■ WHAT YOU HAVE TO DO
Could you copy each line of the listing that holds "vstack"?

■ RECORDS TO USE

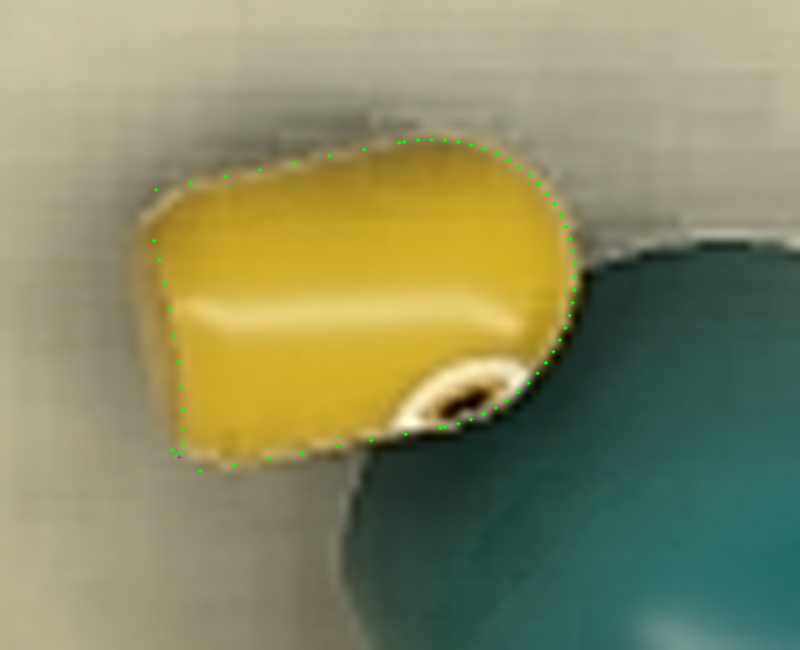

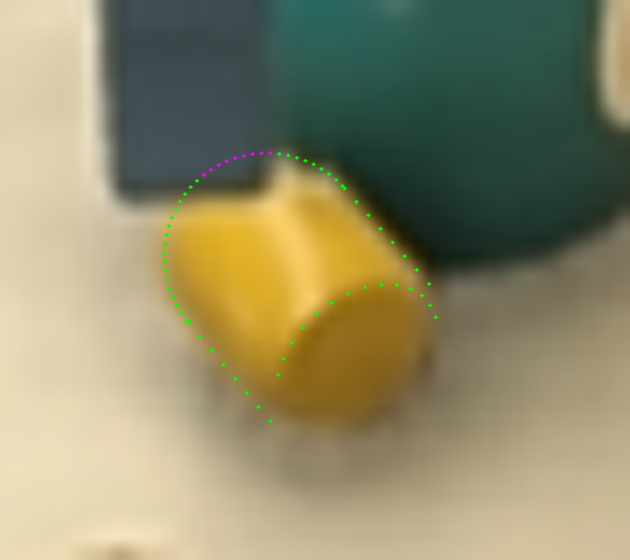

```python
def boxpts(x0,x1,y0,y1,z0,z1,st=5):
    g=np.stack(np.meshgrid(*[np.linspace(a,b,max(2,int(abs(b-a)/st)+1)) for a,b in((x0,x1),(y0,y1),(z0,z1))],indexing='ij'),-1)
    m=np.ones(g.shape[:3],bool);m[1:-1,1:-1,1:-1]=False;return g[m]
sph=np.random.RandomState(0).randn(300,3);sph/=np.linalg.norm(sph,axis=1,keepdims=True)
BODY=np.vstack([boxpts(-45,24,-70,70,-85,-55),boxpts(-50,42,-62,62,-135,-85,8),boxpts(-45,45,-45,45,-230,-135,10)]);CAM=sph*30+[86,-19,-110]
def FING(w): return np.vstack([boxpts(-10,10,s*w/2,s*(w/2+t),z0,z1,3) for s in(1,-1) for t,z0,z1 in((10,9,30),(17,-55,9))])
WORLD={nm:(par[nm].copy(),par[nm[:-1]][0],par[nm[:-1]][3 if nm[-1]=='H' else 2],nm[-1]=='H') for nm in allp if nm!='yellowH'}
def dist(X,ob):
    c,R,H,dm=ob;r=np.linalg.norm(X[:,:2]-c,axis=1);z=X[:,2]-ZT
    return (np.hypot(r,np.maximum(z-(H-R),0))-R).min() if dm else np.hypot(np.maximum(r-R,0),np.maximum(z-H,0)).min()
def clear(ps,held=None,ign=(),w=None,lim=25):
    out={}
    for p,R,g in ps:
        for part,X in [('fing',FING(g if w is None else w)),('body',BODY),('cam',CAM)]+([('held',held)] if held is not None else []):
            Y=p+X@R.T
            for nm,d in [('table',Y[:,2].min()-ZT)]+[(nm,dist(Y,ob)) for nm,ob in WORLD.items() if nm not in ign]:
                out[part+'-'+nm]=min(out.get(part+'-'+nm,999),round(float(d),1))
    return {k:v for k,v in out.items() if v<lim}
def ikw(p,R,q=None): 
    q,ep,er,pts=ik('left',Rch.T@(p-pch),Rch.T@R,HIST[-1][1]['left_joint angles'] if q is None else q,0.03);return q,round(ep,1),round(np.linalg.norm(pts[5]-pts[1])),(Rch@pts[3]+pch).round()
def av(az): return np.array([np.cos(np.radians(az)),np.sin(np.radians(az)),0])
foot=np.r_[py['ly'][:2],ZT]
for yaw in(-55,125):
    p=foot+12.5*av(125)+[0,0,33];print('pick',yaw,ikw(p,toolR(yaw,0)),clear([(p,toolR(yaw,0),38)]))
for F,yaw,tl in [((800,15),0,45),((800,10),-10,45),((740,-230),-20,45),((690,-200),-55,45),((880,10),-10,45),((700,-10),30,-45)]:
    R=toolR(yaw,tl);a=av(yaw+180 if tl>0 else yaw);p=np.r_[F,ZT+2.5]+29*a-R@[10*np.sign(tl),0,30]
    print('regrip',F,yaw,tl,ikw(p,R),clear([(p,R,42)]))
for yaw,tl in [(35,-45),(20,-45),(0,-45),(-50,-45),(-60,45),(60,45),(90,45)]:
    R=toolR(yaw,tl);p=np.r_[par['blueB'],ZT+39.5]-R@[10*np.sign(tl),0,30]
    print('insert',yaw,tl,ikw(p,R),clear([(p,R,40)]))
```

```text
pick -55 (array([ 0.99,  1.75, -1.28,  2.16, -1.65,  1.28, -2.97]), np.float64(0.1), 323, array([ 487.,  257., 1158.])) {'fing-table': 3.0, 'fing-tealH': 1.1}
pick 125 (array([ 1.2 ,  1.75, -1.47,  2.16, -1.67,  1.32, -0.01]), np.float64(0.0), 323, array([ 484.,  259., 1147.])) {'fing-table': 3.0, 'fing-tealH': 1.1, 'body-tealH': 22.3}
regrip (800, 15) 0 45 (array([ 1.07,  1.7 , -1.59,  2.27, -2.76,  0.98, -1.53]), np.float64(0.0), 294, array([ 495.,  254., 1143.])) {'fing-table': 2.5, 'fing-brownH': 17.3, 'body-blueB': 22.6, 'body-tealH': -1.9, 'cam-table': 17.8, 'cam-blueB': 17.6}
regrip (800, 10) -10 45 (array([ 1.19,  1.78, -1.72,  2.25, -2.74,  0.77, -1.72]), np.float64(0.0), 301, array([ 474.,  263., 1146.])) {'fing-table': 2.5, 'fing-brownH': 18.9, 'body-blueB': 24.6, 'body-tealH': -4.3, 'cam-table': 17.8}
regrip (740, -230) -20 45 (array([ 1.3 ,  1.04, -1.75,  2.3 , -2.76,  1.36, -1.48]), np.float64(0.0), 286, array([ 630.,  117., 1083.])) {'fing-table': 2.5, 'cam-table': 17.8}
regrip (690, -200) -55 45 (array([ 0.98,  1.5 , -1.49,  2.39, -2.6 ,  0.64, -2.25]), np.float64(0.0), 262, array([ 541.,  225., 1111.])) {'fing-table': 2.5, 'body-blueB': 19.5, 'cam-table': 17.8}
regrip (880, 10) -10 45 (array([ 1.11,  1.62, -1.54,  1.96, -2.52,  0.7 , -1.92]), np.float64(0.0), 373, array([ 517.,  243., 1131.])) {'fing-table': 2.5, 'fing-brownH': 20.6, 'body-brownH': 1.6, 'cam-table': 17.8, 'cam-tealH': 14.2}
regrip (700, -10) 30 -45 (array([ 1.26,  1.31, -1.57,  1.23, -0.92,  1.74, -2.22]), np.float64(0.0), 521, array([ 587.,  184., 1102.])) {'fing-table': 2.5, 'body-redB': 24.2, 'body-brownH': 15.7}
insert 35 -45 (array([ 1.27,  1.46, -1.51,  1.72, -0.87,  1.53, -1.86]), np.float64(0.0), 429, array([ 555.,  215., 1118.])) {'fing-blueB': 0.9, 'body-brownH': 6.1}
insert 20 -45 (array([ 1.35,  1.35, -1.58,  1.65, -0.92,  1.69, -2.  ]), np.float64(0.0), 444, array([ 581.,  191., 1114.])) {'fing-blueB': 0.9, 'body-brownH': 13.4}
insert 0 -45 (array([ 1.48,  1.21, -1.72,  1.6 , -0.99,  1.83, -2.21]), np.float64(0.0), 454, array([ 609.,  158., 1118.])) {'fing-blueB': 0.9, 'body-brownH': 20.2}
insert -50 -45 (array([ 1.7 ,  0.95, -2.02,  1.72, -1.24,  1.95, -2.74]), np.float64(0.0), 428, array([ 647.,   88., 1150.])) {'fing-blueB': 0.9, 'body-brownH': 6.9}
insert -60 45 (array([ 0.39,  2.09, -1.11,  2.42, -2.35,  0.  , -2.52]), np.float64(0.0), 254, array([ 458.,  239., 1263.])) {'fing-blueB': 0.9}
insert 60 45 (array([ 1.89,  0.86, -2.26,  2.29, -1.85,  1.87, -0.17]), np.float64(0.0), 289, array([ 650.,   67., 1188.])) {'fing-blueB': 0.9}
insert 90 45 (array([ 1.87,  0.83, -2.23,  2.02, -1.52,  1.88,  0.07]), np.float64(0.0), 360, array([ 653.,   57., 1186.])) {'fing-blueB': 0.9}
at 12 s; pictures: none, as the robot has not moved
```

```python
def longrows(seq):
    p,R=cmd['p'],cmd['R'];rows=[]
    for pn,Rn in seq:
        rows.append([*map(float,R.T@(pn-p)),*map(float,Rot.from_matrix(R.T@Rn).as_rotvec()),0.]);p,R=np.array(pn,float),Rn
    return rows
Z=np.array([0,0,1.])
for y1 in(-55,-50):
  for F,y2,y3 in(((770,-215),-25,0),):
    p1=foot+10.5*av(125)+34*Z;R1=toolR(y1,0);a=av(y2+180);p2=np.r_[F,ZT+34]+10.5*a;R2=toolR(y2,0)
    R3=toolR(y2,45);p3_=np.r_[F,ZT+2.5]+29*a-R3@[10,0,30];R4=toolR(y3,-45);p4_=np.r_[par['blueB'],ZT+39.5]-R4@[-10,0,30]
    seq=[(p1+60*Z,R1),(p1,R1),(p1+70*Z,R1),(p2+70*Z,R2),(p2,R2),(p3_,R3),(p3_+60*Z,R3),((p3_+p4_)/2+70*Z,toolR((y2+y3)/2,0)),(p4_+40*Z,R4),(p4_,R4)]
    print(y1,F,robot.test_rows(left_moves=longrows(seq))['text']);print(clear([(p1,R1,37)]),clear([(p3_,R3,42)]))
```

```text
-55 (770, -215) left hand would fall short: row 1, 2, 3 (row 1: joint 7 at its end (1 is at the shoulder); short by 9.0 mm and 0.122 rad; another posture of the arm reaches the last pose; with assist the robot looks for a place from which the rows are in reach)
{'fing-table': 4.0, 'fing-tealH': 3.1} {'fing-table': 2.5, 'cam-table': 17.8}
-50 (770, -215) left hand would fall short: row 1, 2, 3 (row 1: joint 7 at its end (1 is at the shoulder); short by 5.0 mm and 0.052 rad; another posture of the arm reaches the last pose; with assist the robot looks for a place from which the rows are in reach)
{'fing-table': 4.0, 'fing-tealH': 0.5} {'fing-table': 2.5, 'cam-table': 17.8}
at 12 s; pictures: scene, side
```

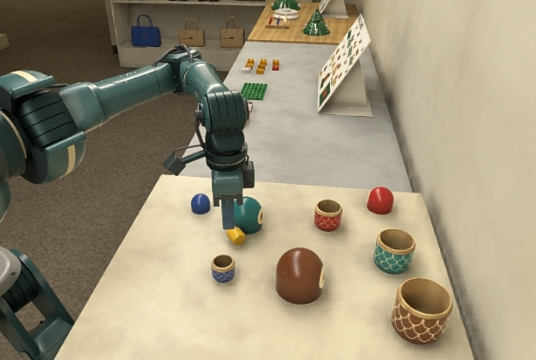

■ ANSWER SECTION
BODY=np.vstack([boxpts(-45,24,-70,70,-85,-55),boxpts(-50,42,-62,62,-135,-85,8),boxpts(-45,45,-45,45,-230,-135,10)]);CAM=sph*30+[86,-19,-110]
def FING(w): return np.vstack([boxpts(-10,10,s*w/2,s*(w/2+t),z0,z1,3) for s in(1,-1) for t,z0,z1 in((10,9,30),(17,-55,9))])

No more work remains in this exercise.